No cabe duda que caminando por las noches, en esta Puebla de los Demonios se encuentra gente a la que le falta mucho amor.

lunes, marzo 28, 2005

Fortaleza de hierba


Viento fresco. Hierba en fulgor de verdes oleajes. Aroma de campo. Sonidos de cliché natural. Es el andar de la gallina, es el revolotear de los insectos, el casco de caballo que resuena contra la roca, es el aire que choca con las hojas del ciruelo. Es lo que no soy. Es la fortaleza de mi padre. Un lugar bien lejano de sus sentimientos, de sus culpas, de sus miedos. Un lugar donde sólo los insolentes le molestamos.

Por cinco días habité la fortaleza de hierba, aquella estratégicamente colocada a dos horas de distancia, a 25 kilómetros de cualquier dolor o pena, a tres horas y media de mi vida. Donde no entra el molesto teléfono, donde no conocen los conocidos. Donde los vecinos nos son amenaza y el gallo canta a las seis de la mañana y en punto del mediodía.
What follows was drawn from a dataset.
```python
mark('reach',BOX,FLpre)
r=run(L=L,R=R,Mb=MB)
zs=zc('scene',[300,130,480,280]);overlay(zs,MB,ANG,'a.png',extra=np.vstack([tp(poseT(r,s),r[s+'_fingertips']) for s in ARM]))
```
La mayor incomodidad es un piquete de abeja, el mejor de los pasatiempos es cortar el pasto. El mayor enemigo es una víbora escondida entre arrayanes, el rótulo más explícito a la entrada del lugar debería ser: “Aquí se reconstruye una vida. Disculpe usted las molestias”.

Una casa de ladrillo aparente, paredes de tablaroca, acabados prefabricados. Esa la nueva casa de papá. Aquí inició el año. Lleva tres meses, casi cuatro, adorando la tela de alambre que tiene como cerca, felicitándose a sí mismo por alejarse de la realidad, gozando la lejanía del mundo que le lastima. Así que continúe, así él es feliz.

Llegué lunes, me voy sábado. Ambos ya anhelamos mi partida. A él le incomoda mi inutilidad en su mundo. A mí me incomoda su crítica infundada. Yo quiero serle sincero, pero él no es sincero consigo mismo. Mi sarpullido se triplica en sus paredes y él triplica la producción de bilis. Ambos nos juzgamos fuerte. Ambos somos intolerantes el uno con el otro.


Debo confesar que me iré conforme. Tuve una semana para esperar demasiado esta visita. Tuve una semana para saber qué esperar. Atiné varias tesis, pero nunca dejé de multiplicar expectativas, constante error en mí. El mundo que me conoce le es indiferente en ocasiones, poco entendible en su mayoría. Si lo conociera totalmente quizá le aborrecería. Yo en él incluido.

Lunes y martes intenté hablarle de mi trabajo, mi gente, mi tiempo, mi vida. Lunes y martes me cambió el tema. Miércoles nos molestamos. Miércoles me corrigió. Miércoles le corregí. Jueves fue que intentó callarme. Miércoles intenté callarme. Ambos fallamos ese día. Alcé la voz. Mi furia la volví palabras, vomitamos uno al otro argumentos hirientes. No hablamos el resto de día. Hoy viernes amenazó como sabe, con quitar lo que siempre pone. Sábado veremos. Sábado me voy. No sé si regrese. No sé cuándo volveré a pisar su fortaleza de hierba. Donde no hay más dolor que el que sienten los ciruelos al ser azotados por el viento.

miércoles, marzo 02, 2005

Aire, brisa, vapor

Ayer la traquea se colmó de mierda.
Hoy murió el día invadido de confusión.
Espero el aire caliente que infla atmóferas alternas descienda de su mundo, que conosca fresca brisa, o que muera como vapor en las el quicio de las montañas.